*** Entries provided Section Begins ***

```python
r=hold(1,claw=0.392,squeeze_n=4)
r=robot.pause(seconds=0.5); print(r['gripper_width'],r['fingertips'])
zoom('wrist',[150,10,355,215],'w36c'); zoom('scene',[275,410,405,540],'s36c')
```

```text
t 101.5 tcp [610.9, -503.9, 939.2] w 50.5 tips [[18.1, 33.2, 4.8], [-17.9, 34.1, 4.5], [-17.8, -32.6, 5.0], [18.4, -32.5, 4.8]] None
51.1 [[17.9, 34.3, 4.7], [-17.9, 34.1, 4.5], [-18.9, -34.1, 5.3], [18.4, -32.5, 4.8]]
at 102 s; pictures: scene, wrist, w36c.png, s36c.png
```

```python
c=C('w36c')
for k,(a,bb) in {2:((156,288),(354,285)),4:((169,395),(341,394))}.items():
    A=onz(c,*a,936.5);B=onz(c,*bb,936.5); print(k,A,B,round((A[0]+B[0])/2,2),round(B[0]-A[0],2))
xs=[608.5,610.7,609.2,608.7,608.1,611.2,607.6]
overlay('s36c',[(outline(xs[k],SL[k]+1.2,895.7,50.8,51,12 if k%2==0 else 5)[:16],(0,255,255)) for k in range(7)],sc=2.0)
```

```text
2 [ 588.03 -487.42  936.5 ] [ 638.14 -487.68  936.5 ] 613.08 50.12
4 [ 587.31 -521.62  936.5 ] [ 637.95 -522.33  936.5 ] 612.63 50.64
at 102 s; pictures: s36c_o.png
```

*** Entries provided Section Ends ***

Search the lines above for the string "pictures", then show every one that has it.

at 102 s; pictures: scene, wrist, w36c.png, s36c.png
at 102 s; pictures: s36c_o.png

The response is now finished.